On Mon, 2020-05-25 at 20:00 +0200, Liam Proven via cctalk wrote:
On Mon, 25 May 2020 at 05:30, Fred Cisin via cctalk
<cctalk at classiccmp.org> wrote:
IBMs came with an installable driver called, I think, IBMCACHE.SYS.
This used extended RAM (above 1MB) as a hard disk cache, without XMS
or HIMEM.SYS or any of that. I played with it and was amazed by the
results. I started enabling it by default on customers' machines.
I hadn't thought about IBMCACHE.SYS in *years*. I wrote it in its
entirety (there's even a patent that covers some of its operation). I
was in an AdTech (Advanced Technology) group at the time and was
looking at how to make disk operations faster in DOS at the time when I
came up with the idea.
There was a *huge* battle within IBM on if it should be released and in
order to do so, it was fairly well hidden.
Most
were happy but some had the habit of just turning off -- DOS didn't
really have a shutdown routine. Some, I could train to press
Ctrl-Alt-Del before turning off. Some I couldn't, so I had to disable
the disk cache.
There was a switch on config.sys statement for IBMCACHE.SYS to turn off
the write-back cache (e.g. writes would always go straight to disk).

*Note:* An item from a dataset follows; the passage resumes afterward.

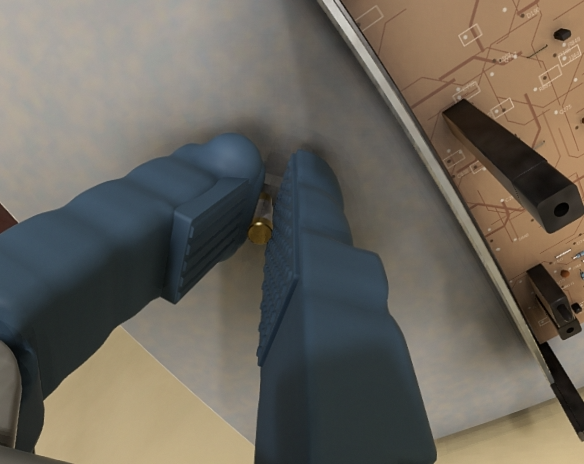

As I recall, there was a 30 second timer for the writeback cache so
that if a disk block was "dirty" for more than 30 seconds it would get
flushed to disk.
But for those that could learn and adapt, it made DOS _much_ faster,
and on a 1MB PS/2 Model 50 or 60, it was about the only thing you
could do with the extra 386 KB of RAM before MS-DOS 5 came out.